The answer might be restraint. Lee's Joker isn't trying to scare you the way Capullo's does. He isn't trying to make you cry the way Bolland's does. He isn't deconstructing the character the way Morrison-era interpretations attempted. Lee draws the Joker as a man who is, above all else, performing. Every line on his face is a stage direction. The grin is a spotlight. The purple suit is a costume in the most literal sense — it tells you this man dressed for an audience, and the audience is Batman.
That theatricality reads across mediums, across decades, and across the dozens of artists who've cited Lee's Hush Joker as an influence on their own work. It's the version that looks right on a statue because it was always sculptural. It's the version that works in black and white because the design was built on contrast. And it's the version that fans reach for when they want to draw the Joker themselves, because Lee's structural clarity — that center-line-out construction, those geometric building blocks hidden under the crosshatch — makes the character drawable in a way that Bermejo's photorealism or Bolland's idiosyncratic proportions never quite manage.
The next time you see the Joker's face — on a Funko box, a convention print, a phone wallpaper, or the splash page of a new comic — look for the lines.

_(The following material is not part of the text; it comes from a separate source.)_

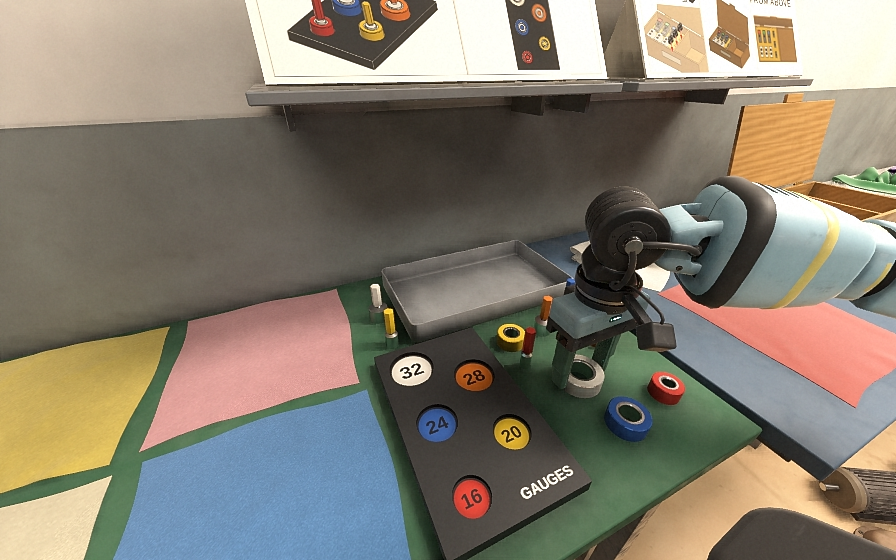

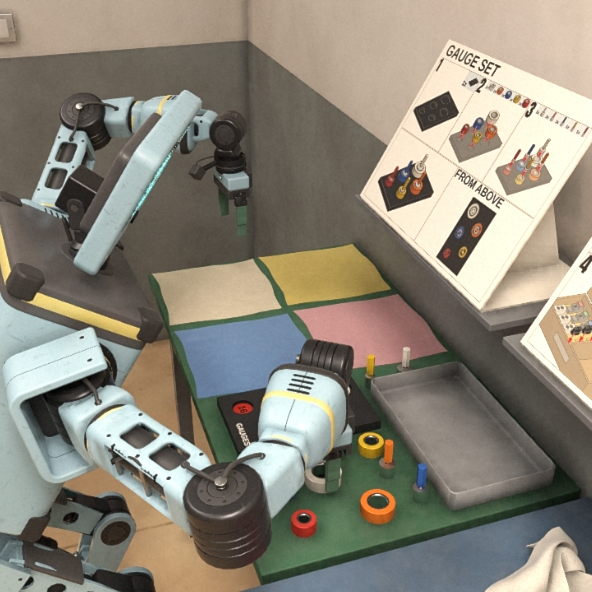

Sharp jaw. High forehead. Grin stretching to the ears. Purple suit pulled tight. That's Jim Lee's handwriting, and it's been signing the character's portrait for over twenty years.
What Fans and Collectors Keep Asking
Which Batman Hush issues feature the Joker?
The Joker's primary appearance occurs in Batman #614 (2003), with supporting references in issues #613 and #615. Batman #614 contains the definitive Lee-drawn Joker fight sequence and the most-reproduced Joker artwork from the entire Hush arc.
Is the DC Direct Batman Hush Joker figure still available?
The original 2004 DC Direct Batman Hush Joker action figure is discontinued. It can be found on secondary markets like eBay and specialty collector shops, typically priced between $60 and $120 depending on condition. Mint-in-box copies command higher prices.
How much is the Jim Lee Joker Funko Pop worth?
Funko Pop! #240, "The Joker (Hush) Black and White" from the DC Collection by Jim Lee (GameStop exclusive, 2018), originally retailed for $30. Current secondary market values range from $50 to $80 for a standard copy, with graded or sealed copies occasionally selling higher.
Did Jim Lee draw the Joker outside of Batman: Hush?
Yes. Lee drew the Joker for All-Star Batman and Robin #8 (2008), the Joker 80th Anniversary Super Spectacular (2020, 1970s variant cover), numerous convention sketches and commissions, and various promotional illustrations for DC Comics.
Who inked Jim Lee's Joker artwork in Batman: Hush?
Scott Williams inked all of Jim Lee's pencils on Batman: Hush, including the Joker pages. Williams has been Lee's primary inking partner since the early 1990s, and their collaborative style — Lee's precise pencils augmented by Williams' bold crosshatch inks — defines the visual identity of the Hush-era Joker.
What makes Jim Lee's Joker design different from other artists?
Lee's Joker is distinguished by athletic proportions, sharp tailored clothing, geometric facial construction, and dense crosshatch rendering. Compared to Brian Bolland's broader, more cartoonish Joker or Lee Bermejo's photorealistic take, Lee's version emphasizes theatricality and dynamism — a villain designed to look compelling in motion rather than in stillness.